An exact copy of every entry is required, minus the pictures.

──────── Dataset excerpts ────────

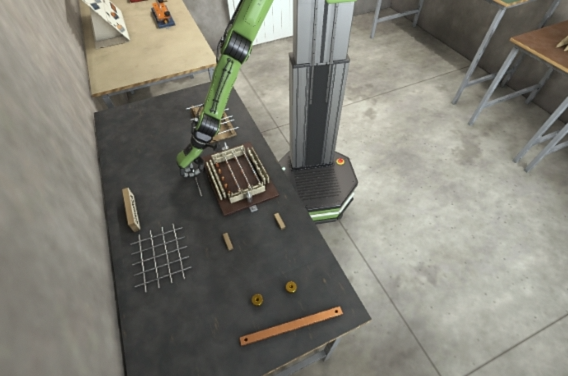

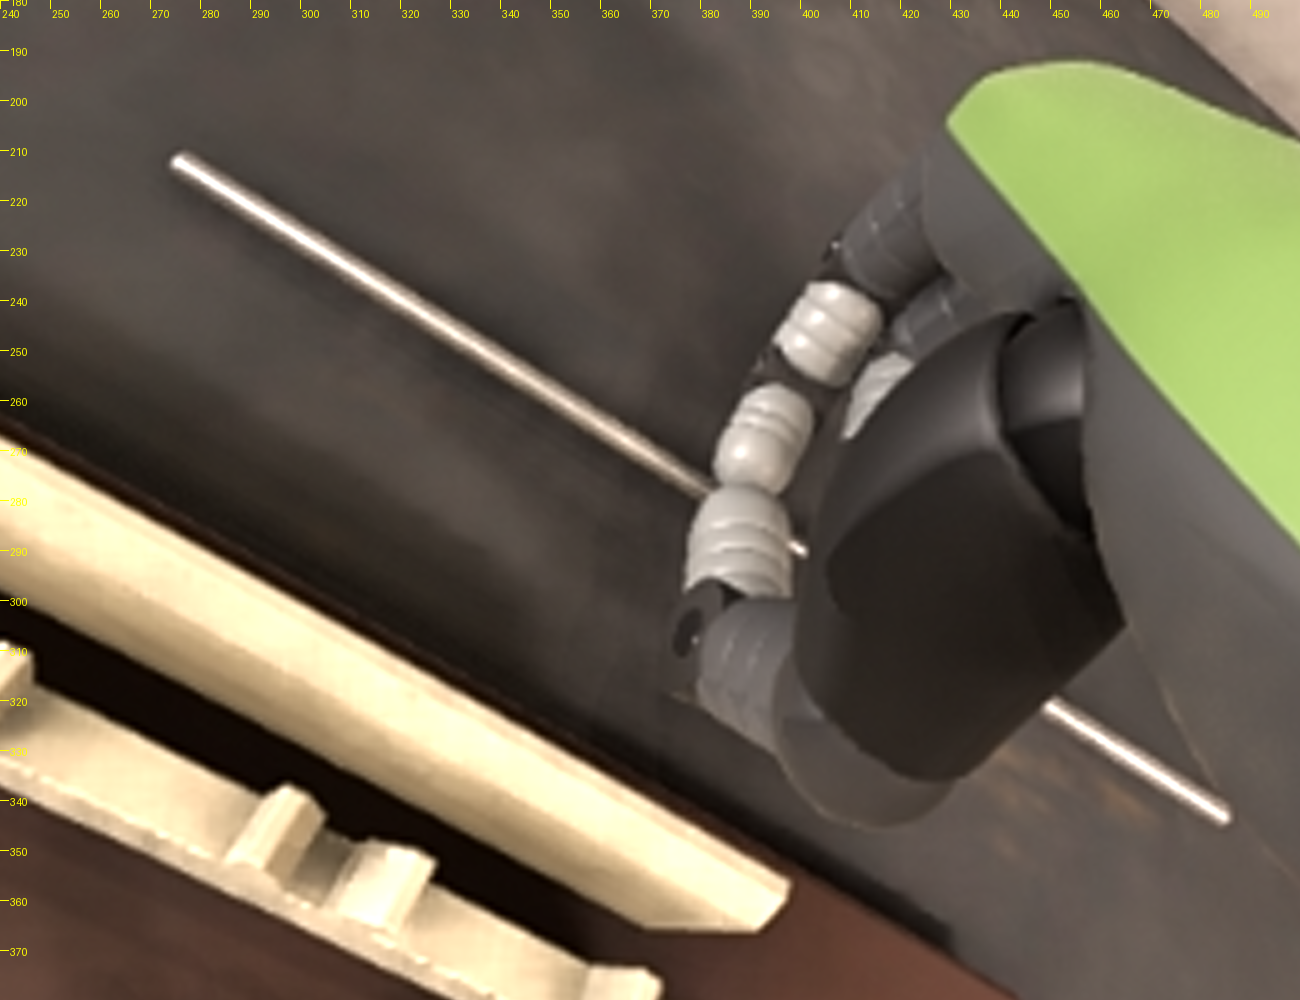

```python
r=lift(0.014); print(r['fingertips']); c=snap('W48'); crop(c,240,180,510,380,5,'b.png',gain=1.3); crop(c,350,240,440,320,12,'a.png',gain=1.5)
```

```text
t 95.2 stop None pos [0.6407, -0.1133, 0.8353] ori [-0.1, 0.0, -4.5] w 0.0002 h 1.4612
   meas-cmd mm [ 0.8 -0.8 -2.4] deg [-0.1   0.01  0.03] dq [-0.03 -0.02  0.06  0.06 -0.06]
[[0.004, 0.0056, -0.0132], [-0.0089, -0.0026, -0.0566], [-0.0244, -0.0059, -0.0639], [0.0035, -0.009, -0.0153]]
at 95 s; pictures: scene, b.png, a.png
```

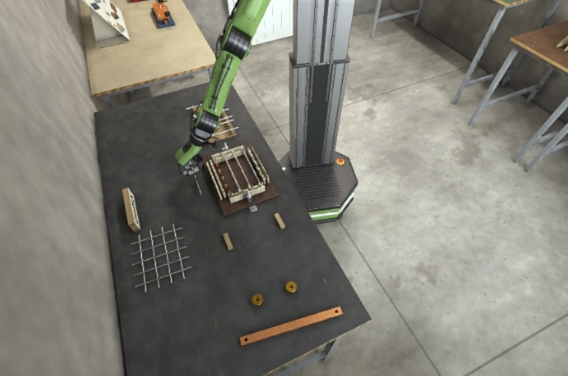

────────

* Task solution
```python
r=lift(0.014); print(r['fingertips']); c=snap('W48'); crop(c,240,180,510,380,5,'b.png',gain=1.3); crop(c,350,240,440,320,12,'a.png',gain=1.5)
```

```text
t 95.2 stop None pos [0.6407, -0.1133, 0.8353] ori [-0.1, 0.0, -4.5] w 0.0002 h 1.4612
   meas-cmd mm [ 0.8 -0.8 -2.4] deg [-0.1   0.01  0.03] dq [-0.03 -0.02  0.06  0.06 -0.06]
[[0.004, 0.0056, -0.0132], [-0.0089, -0.0026, -0.0566], [-0.0244, -0.0059, -0.0639], [0.0035, -0.009, -0.0153]]
at 95 s; pictures: scene, b.png, a.png
```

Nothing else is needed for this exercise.